Quelle est donc la thèse de cet ouvrage, que le lecteur supposera du coup comme particulièrement sulfureux? Christophe Guilluy, en tant que géographe, propose une  interprétation de la structuration sociospatiale de la société hexagonale. (Je dis hexagonale, pour souligner justement qu’il s’inquiète de l’éclatement de la société française en segments séparés.) On verrait dans les trois dernières décennies naître deux hexagones avec des logiques contrastées : d’une part, les grandes métropoles (Paris, Lyon, etc.) deviendraient le lieu d’une cohabitation sur un espace restreint entre les classes profitant économiquement de la globalisation de l’économie capitaliste et attirés culturellement par l’idée de mobilité permanente, de cosmopolitisme, de mélange des cultures, et les groupes sociaux les plus économiquement désavantagés présents dans l’hexagone, essentiellement constitués de personnes sous-qualifiés issus de l’immigration familiale d’après 1974; d’autre part, le reste du pays où se seraient en quelque sorte réfugiés les autres habitants, le gros de la population française, la majorité des ouvriers et des employés en particulier. C’est là le principal message du livre : sur les dernières années, la France des « petits » (pour reprendre une terminologie ancienne) est devenue invisible aux yeux des médias et des décideurs publics parce qu’elle s’est dispersée façon puzzle loin des métropoles. Cette dispersion s’explique par deux aspects principaux : d’une part, les « petits » ne peuvent pas se payer le luxe de subir les effets de l’insécurité provoquée dans les quartiers de banlieue, en particulier d’habitat social, par une minorité de délinquants parmi les plus miséreux, conduites déviantes d’une minorité que l’action publique s’avère incapable d’enrayer; d’autre part, l’explication se trouve là plus sulfureuse, ces « petits », essentiellement des personnes issues des immigrations intérieures à la France ou des pays européens proches, ne peuvent pas supporter le choc, que l’auteur qualifie de culturel, de se retrouver désormais en minorité numérique dans des quartiers qui furent autrefois les leurs. Il y aurait bel et bien en France des « effets de substitution » de population dans certaines banlieues.  Les nouveaux minoritaires, ex-majoritaires des quartiers populaires des villes-centres et des banlieues, recherchent du coup, via l’acquisition d’une maison individuelle loin des métropoles, la sécurité de sentir de nouveau l’autochtone d’un lieu.

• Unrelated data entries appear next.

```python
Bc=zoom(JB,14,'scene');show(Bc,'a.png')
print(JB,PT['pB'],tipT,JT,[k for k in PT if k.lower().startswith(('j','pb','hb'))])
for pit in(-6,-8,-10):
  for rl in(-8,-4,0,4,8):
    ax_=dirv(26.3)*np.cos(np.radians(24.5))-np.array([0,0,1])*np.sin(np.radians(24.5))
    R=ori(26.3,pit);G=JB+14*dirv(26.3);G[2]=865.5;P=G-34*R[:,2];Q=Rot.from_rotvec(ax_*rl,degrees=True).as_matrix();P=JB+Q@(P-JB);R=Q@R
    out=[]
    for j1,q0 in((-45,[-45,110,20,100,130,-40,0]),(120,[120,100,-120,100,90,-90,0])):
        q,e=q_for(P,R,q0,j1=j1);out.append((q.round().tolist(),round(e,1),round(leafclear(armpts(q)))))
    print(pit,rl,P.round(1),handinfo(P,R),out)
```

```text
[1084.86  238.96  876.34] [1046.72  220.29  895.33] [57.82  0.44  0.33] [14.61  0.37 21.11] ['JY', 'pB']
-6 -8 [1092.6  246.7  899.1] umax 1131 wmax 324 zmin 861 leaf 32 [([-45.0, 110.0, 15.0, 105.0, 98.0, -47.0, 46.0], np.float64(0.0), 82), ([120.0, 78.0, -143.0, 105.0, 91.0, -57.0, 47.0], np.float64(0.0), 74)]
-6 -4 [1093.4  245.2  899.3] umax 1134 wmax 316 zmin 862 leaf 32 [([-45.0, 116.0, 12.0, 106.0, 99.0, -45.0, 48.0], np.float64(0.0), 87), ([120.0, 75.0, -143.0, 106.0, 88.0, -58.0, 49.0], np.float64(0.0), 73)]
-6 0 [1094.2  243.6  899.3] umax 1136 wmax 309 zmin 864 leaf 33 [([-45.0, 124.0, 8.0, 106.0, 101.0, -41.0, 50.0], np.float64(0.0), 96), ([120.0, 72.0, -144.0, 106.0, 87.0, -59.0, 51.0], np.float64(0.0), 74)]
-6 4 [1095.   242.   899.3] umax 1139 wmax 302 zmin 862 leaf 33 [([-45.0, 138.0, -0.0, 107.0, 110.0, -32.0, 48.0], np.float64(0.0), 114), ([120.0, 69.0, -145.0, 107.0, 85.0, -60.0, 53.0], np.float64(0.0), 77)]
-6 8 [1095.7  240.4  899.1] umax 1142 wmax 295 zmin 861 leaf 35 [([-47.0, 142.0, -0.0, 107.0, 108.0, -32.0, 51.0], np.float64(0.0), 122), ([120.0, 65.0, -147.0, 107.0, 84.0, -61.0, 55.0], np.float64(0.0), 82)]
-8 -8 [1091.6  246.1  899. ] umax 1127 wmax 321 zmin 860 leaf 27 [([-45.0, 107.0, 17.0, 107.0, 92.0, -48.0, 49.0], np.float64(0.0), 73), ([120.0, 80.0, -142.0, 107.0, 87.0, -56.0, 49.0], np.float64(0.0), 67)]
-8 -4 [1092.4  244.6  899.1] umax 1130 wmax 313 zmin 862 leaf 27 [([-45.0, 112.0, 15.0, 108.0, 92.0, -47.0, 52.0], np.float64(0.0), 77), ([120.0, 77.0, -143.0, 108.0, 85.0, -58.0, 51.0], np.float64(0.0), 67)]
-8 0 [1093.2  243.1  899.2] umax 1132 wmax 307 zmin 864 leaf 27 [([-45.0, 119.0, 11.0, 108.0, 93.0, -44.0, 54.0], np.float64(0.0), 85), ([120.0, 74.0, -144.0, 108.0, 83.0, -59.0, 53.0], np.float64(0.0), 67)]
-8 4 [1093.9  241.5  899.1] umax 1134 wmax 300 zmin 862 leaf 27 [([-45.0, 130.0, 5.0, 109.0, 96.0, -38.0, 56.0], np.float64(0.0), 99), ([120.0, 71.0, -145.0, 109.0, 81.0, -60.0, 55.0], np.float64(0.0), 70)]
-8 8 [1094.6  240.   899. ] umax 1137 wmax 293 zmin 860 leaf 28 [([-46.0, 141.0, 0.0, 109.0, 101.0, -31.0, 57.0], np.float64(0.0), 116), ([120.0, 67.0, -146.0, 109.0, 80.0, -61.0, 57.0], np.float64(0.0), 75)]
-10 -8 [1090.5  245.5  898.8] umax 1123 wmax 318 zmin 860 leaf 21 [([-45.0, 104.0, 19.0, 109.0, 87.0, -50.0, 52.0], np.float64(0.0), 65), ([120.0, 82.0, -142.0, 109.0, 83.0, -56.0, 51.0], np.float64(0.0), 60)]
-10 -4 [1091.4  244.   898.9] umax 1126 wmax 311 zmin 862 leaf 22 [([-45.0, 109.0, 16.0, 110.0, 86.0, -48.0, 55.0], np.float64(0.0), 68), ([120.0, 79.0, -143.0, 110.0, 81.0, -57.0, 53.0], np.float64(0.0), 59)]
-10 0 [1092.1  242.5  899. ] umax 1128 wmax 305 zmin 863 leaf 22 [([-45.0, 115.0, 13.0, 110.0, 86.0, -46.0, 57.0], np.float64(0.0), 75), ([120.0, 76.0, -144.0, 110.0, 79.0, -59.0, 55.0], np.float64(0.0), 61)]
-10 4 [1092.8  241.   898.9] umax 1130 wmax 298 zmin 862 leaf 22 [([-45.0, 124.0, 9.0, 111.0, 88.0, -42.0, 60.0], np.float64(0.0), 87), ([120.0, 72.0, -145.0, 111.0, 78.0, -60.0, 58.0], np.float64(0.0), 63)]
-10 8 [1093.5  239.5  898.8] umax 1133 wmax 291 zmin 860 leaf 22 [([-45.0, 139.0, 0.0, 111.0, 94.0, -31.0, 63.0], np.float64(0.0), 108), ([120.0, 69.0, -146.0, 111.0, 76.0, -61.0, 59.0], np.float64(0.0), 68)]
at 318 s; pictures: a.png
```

Les cartes en moins et l’accent sur l’immigration en plus, Christophe Guilluy reprend donc ici la thèse qu’il avait déjà exprimé avec Christophe Noyé dans son très pertinent Atlas des nouvelles fractures sociales. Les classes moyennes oubliées et précarisées (Paris : Autrement, 2004). Pour lui, contrairement au halo médiatique constitué par le « problème des banlieues », la France des petits, des sans grade (toute allusion…) qui souffre des effets de la mondialisation (au sens économique et culturel), autrement dit la vraie Question sociale du point de vue quantitatif et non pas de celui, médiatique, des émeutes urbaines, voitures brûlées, et autres hauts faits de la racaille qu’il faut karchériser pour parler en Sarkozy, s’est déplacée dans le péri-urbain ou le rural profond. Elle en est devenue du coup invisible. Les politiques publiques font largement erreur dans  leur focalisation sur les banlieues parce qu’elles réagissent plus à chaud à des hauts faits médiatisés qu’à la vague de fond qui restructure le territoire.

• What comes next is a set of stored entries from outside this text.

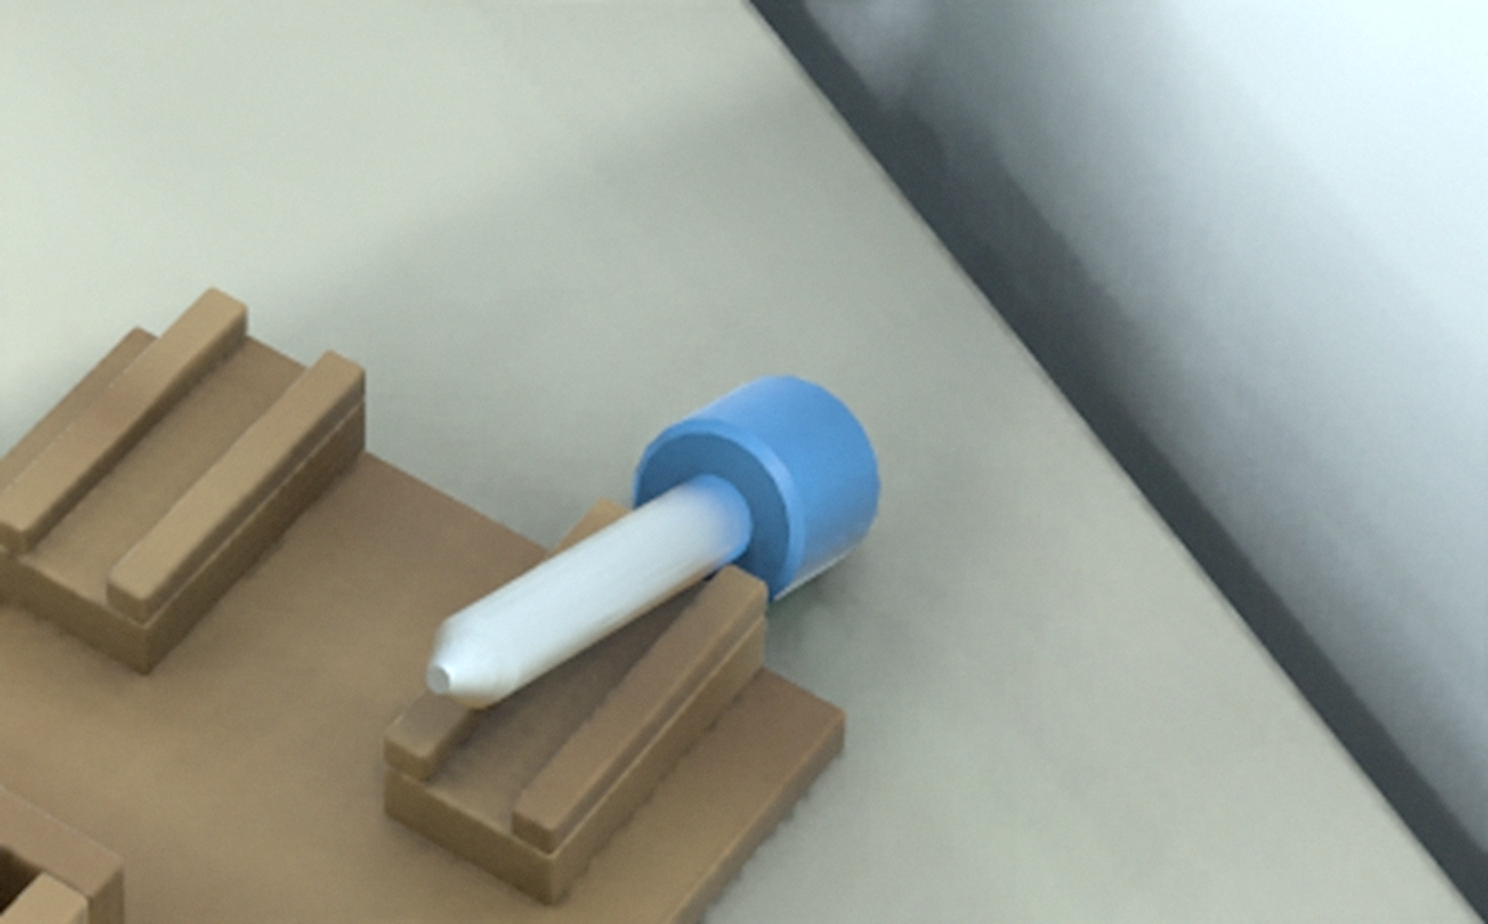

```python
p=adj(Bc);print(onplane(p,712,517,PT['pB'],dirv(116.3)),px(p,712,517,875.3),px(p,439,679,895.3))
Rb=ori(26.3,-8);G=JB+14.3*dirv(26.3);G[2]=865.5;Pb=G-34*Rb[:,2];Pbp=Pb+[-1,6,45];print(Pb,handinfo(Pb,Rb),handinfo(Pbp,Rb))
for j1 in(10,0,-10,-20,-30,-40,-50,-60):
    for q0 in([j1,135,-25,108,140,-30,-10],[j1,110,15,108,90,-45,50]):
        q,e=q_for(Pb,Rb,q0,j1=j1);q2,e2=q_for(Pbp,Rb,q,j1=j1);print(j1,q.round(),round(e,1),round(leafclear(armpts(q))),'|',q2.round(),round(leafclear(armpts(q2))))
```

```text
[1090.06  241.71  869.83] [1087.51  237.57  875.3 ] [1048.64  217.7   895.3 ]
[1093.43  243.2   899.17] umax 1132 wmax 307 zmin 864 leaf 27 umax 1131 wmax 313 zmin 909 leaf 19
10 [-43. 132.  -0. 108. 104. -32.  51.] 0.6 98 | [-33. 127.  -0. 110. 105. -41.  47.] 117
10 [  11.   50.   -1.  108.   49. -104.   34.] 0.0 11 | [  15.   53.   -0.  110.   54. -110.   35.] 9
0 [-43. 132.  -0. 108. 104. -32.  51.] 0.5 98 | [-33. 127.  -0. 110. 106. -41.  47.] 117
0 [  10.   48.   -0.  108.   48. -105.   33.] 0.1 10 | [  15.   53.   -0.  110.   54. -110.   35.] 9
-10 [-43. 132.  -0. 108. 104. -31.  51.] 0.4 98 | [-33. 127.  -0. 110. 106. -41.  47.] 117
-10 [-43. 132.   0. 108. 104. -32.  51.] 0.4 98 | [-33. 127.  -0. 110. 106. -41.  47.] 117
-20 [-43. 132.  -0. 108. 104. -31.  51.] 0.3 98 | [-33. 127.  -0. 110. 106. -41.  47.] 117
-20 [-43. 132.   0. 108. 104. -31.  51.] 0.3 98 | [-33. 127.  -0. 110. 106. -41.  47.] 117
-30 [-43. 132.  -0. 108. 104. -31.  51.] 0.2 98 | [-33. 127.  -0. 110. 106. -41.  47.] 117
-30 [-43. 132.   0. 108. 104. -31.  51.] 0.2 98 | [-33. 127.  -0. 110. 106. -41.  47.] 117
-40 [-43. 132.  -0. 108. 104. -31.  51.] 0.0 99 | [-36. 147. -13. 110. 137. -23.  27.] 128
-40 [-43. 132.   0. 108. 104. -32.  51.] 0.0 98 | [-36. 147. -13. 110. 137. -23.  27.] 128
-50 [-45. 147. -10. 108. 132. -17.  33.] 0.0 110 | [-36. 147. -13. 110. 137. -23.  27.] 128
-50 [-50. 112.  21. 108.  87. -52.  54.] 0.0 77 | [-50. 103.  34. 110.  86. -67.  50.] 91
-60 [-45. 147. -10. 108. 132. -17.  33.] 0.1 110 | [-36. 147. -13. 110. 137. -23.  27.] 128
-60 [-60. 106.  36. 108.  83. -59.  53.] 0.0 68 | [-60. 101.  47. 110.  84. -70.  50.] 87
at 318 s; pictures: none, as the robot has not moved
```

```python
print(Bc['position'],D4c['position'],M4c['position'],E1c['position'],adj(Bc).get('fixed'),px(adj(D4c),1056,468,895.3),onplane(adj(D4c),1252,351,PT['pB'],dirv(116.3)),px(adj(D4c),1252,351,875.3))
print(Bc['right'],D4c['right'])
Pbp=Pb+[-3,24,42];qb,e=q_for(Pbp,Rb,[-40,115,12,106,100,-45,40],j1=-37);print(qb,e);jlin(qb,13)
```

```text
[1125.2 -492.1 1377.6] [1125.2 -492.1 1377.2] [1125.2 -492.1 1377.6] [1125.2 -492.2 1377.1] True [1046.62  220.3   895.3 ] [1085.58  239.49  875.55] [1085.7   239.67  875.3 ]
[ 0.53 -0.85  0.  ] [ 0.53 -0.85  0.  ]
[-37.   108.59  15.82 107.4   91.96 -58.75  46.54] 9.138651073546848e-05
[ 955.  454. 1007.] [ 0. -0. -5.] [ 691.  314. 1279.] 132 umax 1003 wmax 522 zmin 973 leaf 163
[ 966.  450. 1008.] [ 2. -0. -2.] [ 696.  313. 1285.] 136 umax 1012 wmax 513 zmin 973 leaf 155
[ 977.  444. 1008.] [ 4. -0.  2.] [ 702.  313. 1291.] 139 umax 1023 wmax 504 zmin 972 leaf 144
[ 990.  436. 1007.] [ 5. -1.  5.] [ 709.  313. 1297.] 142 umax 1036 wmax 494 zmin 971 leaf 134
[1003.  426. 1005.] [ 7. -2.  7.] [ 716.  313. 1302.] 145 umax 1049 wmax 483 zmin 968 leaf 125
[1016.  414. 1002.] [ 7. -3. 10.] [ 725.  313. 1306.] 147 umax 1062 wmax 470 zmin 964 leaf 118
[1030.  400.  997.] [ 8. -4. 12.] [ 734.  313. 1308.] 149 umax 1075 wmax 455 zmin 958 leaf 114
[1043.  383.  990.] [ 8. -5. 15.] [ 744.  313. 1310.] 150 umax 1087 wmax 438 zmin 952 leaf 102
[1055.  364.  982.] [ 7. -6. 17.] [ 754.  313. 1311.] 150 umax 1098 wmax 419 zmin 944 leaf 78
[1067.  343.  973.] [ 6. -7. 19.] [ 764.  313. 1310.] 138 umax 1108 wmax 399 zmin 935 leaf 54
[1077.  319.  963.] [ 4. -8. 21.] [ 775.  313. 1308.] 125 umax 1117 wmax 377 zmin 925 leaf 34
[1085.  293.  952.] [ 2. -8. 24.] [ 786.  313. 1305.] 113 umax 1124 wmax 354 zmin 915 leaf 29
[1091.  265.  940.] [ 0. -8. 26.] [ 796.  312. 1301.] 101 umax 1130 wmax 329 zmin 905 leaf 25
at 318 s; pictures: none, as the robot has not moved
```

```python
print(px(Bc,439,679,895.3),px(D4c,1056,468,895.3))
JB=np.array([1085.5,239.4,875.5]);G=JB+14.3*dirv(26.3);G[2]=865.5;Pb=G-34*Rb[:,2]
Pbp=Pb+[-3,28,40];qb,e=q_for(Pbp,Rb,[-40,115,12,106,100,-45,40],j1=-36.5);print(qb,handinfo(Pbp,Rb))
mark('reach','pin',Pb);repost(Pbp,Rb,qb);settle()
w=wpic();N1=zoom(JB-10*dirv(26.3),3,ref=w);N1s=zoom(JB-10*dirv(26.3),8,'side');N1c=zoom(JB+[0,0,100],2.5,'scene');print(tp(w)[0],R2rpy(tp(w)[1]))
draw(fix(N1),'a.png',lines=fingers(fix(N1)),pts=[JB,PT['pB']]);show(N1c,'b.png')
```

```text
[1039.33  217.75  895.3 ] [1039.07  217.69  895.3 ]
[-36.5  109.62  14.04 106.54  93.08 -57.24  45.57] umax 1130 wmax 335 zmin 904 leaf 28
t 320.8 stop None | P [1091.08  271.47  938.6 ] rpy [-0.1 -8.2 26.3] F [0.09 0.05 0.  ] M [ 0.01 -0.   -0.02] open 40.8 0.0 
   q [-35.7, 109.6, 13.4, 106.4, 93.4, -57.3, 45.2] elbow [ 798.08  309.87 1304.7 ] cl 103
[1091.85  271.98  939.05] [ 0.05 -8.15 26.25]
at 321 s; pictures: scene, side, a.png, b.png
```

Malheureusement, la thèse reprise en 2010 n’est tout de même pas loin d’une vision ethnicisée de l’hexagone. L’auteur s’en défend hautement, et critique au contraire l’opposition inclus/exclus largement utilisée dans les médias et le débat public, qui n’est finalement qu’une autre façon  républicaine de dire Français de souche/Immigrés, voire Blancs/Pas blancs. Pour lui, le problème des banlieues  résulte avant tout de la dynamique des marchés du travail métropolitains, qui n’offrent pas de perspectives d’emplois à des populations sans qualifications issues du regroupement familial, et de l’existence d’une offre locative sociale, au départ destinée à loger les ouvriers de l’industrie de ces métropoles, qui accueille ces populations économiquement surnuméraires.  Cependant,  à le lire, il n’est pas sûr qu’il ne tende pas à renforcer  l’approche Français de souche / Immigrés : certes, il insiste sur le fait que la plupart des immigrés ne vivent pas dans les banlieues, que ces dernières, pour une grande partie de leurs habitants, ne sont  en réalité qu’un lieu de passage dans un parcours biographique ascendant, qu’il existe finalement plus de chances de réussite professionnelle pour un jeune de banlieue que pour celui du rural profond, qu’au total, contrairement à ce qui est souvent dit, l’État et les autorités municipales concernées n’ont pas du tout baissé les bras dans ces quartiers que les tendances lourdes de l’économie tendent à appauvrir et y offrent plus de services publics que dans le rural profond, ne serait-ce que parce, désormais, ces banlieues construites dans les années 1950-1970 se trouvent relativement proches du centre de la métropole par rapport au reste de l’habitat diffus construit depuis   ; mais il souligne aussi la profonde ghettoïsation de ces banlieues, où les jeunes descendants d’immigrés familiaux ne rencontreraient plus que des semblables, où les mariages se feraient de plus en plus au pays, pour ne pas dire « au bled », et où une perception ethnique de la réalité l’emporterait désormais chez tout un chacun (y compris chez un maire de banlieue comme Manuel Valls). L’auteur dénonce à la fois avec force des élites qui ne verraient plus la France qu’à travers une opposition villes-centres/banlieues, majorité blanche/minorités ethniques, et en même temps, il renforce par de nombreuses données sociologiques cette impression de la création de ghettos ethniques (contrairement à l’opinion dominante, me semble-t-il, chez les sociologues).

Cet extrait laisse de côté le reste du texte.